Réduction de la journée de travail sans réduction de salaire ! Droit à un avortement légal, sûr et gratuit ! Egalité de rémunération entre les hommes et les femmes, les Noirs et les Blancs ! Ces revendications ne peuvent être arrachées que par la lutte des classes : grèves, piquets de grève, soutenus par des parlementaires qui défendraient cette perspective. C’est le seul langage que la bourgeoisie comprend, comme l’histoire l’a montré. Ce n’est pas un chemin facile, mais il est nécessaire que la gauche se mette en branle dans cet objectif.
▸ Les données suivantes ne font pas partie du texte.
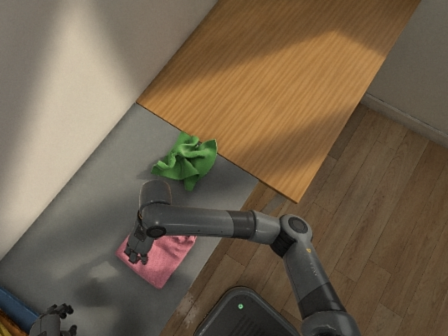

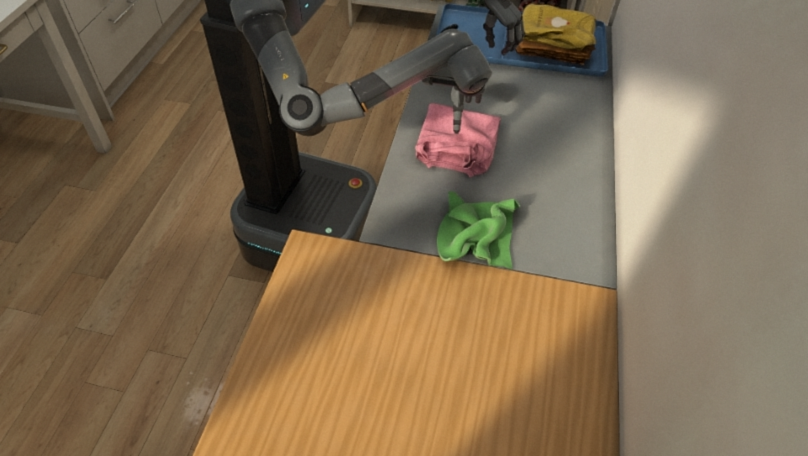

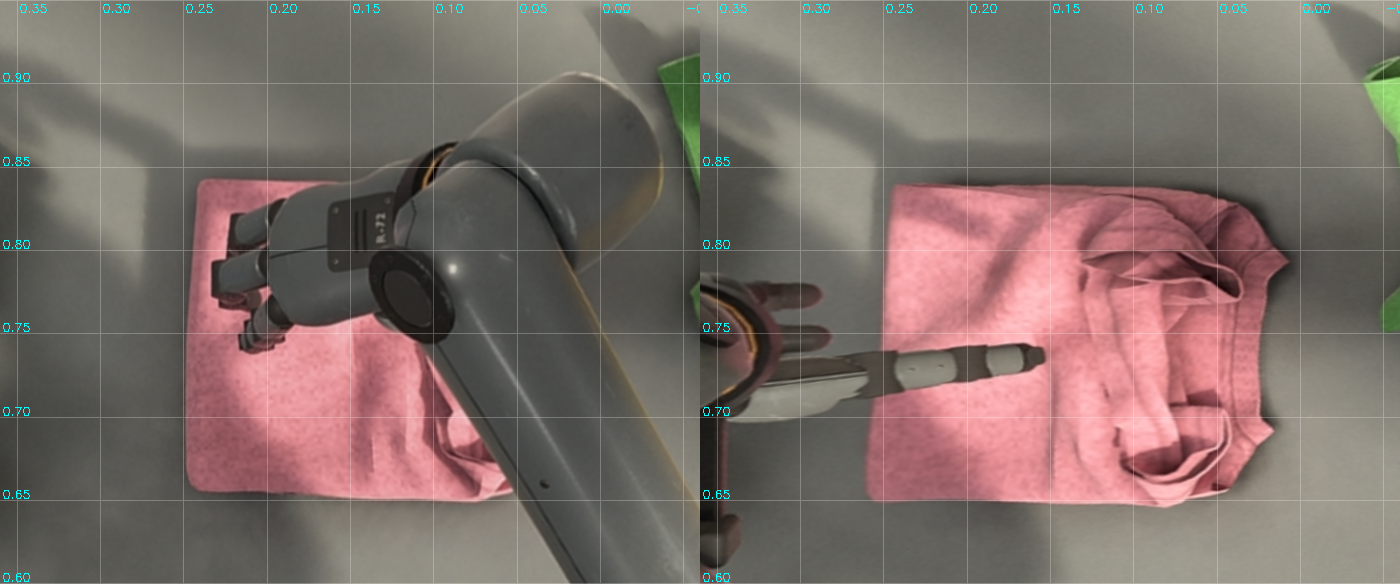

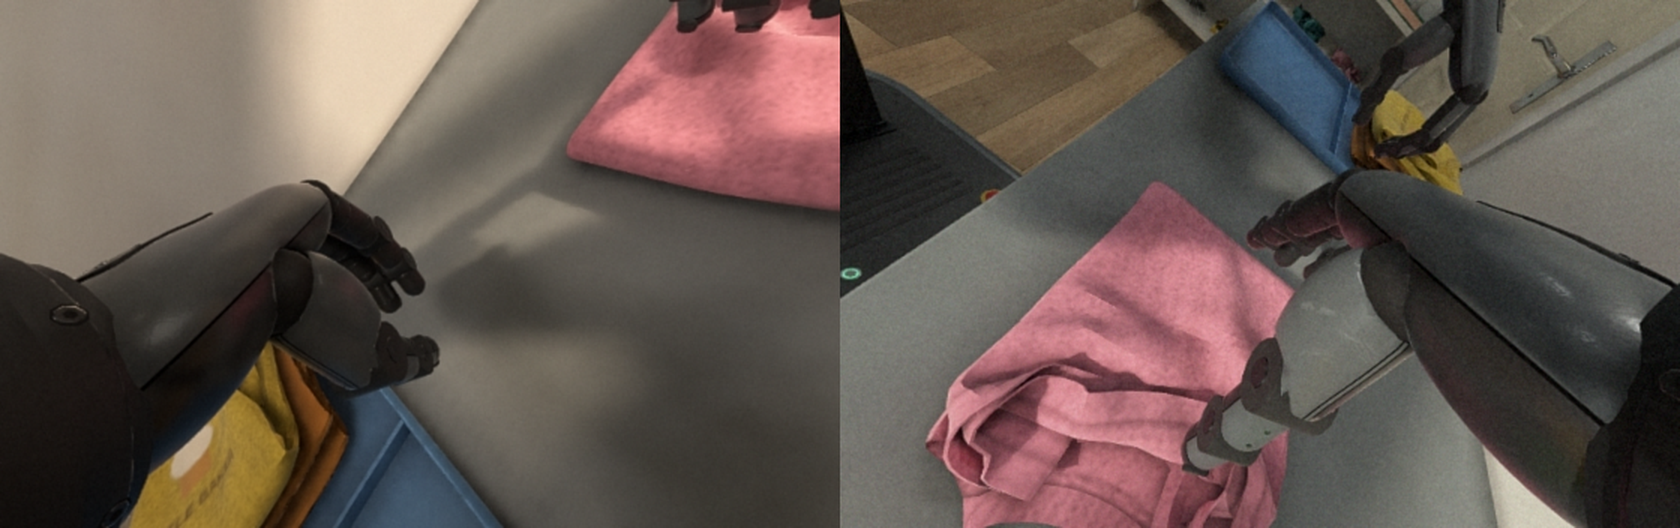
Si nous sommes effectivement dans une période d’extrêmes, comme le souligne Safatle en reprenant Eric Hobsbawm, la stratégie consistant à se positionner au "centre" en cherchant le "consensus" avec nos ennemis est une impasse qui coûtera cher à notre classe. Il y a donc un dialogue nécessaire à avoir avec l’intellectualité de gauche qui s’interroge sur sa place dans le combat politique.

Comment articuler le combat contre l’extrême droite, en tirant les leçons de la politique de conciliation, afin de construire une issue indépendante ? Quelles seront les idées qui commanderont les tranchées de la classe ouvrière dans les années à venir ? Qui continuera à s’affronter aux conséquences du coup d’État institutionnel, des années Bolsonaro, à la persistance du bolsonarisme et à un éventuel nouveau gouvernement subordonné au capital financier et à l’impérialisme ? A notre avis, l’intelligentsia, en particulier l’intelligentsia marxiste, devrait mettre toute son énergie dans le combat contre l’extrême droite, en dénonçant le bonapartisme du régime politique, en s’opposant frontalement au conservatisme et à ses conséquences. Mais il est également nécessaire de contribuer à ce que les secteurs d’avant-garde tirent les conclusions sur la manière de construire une voie indépendante.

C’est pourquoi nous sommes aux côtés de tous ceux qui, par leur vote, veulent s’opposer à Bolsonaro. Mais la réflexion théorique et politique en vue de développer une position d’indépendance de classe implique de débattre ouvertement de ce qui est en jeu. Et l’enjeu est la possibilité ou non de bâtir une voie qui transforme l’idée de socialisme en un objectif stratégique atteignable et non en un discours domestiqué, comme l’a fait la majorité de la gauche jusqu’ici.

Ainsi, tout le chantage du Front large, qui oppose les travailleurs et les enjoint à choisir entre le bien et le mal, nous désarme pour affronter le profond mouvement réactionnaire que constitue le bolsonarisme, et qui est venu pour rester, étant intégré au régime lui-même. Il ne sera vaincu qu’avec une force sociale propre : celle de la classe ouvrière en lutte, avec un programme pour faire payer aux capitalistes leur crise.